-- Oui, dit-il paisiblement, je suis venu.
Elle se jeta à son cou. Mais elle ne l'embrassa pas. Elle avait senti le froid des perles du rabat sur son bras nu. Elle l'examinait, inquiète déjà, reprenant:
-- Qu'as-tu? Tu ne m'as pas baisé sur les joues comme autrefois, tu sais, lorsque tes lèvres chantaient... Va, si tu es souffrant, je te guérirai encore. Maintenant que tu es là, nous allons recommencer notre bonheur. Il n'y a plus de tristesse... Tu vois, je souris. Il faut sourire, Serge.
Et comme il restait grave.
-- Sans doute, j'ai eu aussi bien du chagrin.

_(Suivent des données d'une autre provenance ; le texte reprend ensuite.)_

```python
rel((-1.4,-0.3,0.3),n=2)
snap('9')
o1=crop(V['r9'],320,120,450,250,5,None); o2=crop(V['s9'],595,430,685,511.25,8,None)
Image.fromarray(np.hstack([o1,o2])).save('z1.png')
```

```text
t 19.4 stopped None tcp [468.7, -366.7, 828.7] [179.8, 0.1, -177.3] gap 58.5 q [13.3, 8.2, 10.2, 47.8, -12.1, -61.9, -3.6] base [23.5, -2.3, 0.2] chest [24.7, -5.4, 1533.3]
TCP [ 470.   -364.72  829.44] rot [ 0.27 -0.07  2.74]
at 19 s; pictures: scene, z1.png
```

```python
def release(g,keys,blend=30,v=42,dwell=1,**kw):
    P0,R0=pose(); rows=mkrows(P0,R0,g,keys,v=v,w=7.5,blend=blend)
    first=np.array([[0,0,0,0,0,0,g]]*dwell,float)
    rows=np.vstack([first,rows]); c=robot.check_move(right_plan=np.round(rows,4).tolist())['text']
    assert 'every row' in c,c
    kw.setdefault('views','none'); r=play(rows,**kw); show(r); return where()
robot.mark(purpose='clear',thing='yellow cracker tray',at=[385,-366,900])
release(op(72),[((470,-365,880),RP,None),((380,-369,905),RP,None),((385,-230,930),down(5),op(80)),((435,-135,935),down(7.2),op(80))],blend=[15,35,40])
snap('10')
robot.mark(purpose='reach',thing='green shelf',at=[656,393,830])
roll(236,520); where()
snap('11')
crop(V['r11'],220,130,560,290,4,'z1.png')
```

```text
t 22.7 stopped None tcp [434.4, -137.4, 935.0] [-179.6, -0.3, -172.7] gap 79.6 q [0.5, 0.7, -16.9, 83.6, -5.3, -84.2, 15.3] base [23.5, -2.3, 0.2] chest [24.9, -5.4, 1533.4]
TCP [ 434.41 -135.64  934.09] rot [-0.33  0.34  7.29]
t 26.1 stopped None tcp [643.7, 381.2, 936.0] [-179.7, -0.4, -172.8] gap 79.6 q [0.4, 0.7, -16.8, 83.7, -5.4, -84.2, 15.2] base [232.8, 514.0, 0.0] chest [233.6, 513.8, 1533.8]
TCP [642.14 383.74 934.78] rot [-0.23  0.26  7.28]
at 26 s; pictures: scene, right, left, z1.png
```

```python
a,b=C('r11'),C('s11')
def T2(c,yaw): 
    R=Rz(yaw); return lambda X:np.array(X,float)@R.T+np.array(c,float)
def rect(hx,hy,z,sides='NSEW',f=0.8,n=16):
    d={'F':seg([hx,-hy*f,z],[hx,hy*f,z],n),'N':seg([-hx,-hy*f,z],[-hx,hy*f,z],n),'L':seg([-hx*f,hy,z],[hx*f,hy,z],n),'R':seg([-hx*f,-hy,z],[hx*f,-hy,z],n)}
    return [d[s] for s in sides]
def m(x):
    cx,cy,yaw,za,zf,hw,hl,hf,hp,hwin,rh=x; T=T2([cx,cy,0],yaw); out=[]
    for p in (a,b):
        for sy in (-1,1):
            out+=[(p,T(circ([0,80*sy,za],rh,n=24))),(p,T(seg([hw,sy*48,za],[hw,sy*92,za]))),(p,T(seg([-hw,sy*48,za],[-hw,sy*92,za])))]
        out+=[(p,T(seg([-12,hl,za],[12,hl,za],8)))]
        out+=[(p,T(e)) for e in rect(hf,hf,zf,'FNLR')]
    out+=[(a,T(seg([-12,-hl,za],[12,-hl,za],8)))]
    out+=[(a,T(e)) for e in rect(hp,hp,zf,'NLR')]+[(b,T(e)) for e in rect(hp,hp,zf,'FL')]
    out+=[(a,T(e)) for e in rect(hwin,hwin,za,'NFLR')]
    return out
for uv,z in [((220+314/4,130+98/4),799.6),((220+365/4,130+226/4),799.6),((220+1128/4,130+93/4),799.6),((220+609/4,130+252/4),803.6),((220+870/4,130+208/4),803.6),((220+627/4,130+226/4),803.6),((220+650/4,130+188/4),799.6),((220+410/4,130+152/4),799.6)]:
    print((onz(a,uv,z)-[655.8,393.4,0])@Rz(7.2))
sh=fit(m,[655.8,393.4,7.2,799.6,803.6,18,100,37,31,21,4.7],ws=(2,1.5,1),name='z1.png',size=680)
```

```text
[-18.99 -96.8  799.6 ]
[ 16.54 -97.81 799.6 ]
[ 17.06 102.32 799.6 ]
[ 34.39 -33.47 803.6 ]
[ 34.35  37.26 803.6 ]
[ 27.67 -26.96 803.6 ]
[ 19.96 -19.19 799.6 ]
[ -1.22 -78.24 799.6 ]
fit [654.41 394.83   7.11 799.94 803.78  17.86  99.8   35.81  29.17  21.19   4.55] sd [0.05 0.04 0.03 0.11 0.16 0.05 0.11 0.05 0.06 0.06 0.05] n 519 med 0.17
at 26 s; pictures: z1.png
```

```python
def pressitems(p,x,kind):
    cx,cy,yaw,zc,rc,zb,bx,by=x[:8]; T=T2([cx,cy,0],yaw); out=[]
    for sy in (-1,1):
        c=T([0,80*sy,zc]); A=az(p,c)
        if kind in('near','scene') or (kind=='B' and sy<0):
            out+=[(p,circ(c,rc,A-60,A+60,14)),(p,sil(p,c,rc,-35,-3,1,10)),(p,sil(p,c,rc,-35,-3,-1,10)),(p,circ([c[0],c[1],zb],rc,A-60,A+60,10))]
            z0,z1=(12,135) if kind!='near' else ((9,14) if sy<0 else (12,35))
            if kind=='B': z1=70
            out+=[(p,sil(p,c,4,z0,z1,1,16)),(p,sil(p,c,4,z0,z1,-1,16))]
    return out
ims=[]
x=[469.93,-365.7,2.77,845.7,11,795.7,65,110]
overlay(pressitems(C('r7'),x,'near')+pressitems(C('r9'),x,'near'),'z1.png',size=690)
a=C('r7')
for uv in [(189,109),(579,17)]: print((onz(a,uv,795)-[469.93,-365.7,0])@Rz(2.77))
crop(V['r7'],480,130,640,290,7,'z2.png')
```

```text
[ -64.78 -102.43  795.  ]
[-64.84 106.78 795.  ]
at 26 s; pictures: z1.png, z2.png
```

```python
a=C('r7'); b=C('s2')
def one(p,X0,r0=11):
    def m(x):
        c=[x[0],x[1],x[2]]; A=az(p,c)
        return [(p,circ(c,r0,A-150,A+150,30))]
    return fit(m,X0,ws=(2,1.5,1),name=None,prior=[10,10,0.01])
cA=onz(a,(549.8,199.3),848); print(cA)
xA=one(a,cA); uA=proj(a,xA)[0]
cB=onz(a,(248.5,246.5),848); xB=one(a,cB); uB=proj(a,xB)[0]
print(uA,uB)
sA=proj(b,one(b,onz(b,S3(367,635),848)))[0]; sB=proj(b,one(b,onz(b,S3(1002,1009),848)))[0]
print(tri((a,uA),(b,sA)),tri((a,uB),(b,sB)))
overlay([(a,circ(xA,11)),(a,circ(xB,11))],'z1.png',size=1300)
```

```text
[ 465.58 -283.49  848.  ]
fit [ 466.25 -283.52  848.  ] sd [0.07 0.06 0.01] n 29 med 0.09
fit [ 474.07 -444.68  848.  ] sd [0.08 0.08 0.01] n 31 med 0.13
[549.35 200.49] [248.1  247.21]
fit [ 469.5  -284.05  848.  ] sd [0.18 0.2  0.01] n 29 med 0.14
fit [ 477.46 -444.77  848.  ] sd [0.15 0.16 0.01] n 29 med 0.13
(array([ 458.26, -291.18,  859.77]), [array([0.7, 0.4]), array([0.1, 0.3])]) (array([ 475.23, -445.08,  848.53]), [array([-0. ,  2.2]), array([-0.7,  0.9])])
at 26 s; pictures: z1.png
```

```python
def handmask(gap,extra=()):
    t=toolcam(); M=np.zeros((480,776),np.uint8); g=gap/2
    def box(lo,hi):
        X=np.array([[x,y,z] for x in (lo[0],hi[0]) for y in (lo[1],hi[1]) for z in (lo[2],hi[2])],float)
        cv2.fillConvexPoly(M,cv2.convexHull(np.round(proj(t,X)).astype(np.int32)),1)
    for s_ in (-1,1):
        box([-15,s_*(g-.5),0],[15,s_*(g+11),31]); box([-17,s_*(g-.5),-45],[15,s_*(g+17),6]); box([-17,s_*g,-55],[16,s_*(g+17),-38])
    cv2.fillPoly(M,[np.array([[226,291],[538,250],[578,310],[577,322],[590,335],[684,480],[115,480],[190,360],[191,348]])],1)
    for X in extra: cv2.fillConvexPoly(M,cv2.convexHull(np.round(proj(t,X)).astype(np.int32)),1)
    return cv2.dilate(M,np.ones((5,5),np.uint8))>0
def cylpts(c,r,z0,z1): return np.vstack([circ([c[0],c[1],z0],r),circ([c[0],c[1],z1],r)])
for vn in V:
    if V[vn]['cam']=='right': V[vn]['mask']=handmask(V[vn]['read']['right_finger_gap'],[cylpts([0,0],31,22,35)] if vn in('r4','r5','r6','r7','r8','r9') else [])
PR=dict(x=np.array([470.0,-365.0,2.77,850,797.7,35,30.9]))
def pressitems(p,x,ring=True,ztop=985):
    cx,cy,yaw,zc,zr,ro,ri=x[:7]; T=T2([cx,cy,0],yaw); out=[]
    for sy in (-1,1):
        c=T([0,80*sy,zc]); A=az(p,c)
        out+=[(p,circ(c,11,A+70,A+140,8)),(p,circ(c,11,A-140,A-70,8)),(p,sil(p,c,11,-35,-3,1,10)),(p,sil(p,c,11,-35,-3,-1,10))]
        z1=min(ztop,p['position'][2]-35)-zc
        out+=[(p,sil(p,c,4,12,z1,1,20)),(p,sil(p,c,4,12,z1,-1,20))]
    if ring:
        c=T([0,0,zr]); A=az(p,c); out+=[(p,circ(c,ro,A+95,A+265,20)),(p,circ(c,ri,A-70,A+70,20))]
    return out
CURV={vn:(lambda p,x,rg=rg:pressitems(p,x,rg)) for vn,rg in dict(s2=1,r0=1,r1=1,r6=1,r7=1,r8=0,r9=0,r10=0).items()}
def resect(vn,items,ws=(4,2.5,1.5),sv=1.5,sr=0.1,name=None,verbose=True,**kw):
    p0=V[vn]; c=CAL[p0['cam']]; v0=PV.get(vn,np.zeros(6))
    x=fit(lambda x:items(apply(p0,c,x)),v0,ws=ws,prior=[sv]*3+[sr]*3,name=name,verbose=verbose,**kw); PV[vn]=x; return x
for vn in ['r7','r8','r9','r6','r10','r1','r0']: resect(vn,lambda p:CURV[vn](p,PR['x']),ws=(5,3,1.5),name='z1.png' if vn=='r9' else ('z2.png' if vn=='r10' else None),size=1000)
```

Je suis encore toute pâle, n'est-ce pas? Depuis huit jours, je vivais là, sur l'herbe où tu m'as trouvée. Je ne voulais qu'une chose, te voir entrer par ce trou de la muraille. A chaque bruit, je me levais, je courais à ta rencontre. Et ce n'était pas toi, c'étaient des feuilles que le vent emportait... Mais je savais bien que tu viendrais. J'aurais attendu des années.
Puis, elle lui demanda:
-- Tu m'aimes encore?
-- Oui, répondit-il, je t'aime encore.
Ils restèrent en face l'un de l'autre, un peu gênés. Un gros silence tomba entre eux. Serge, tranquille, ne cherchait pas à le rompre. Albine, à deux reprises, ouvrit la bouche, mais la referma aussitôt, surprise des choses qui lui montaient aux lèvres. Elle ne trouvait plus que des paroles amères. Elle sentait des larmes lui mouiller les yeux. Qu'éprouvait-elle donc, pour ne pas être heureuse, lorsque son amour était de retour?
-- Ecoute, dit-elle enfin, il ne faut pas rester là. C'est ce trou qui nous glace... Rentrons chez nous. Donne-moi ta main.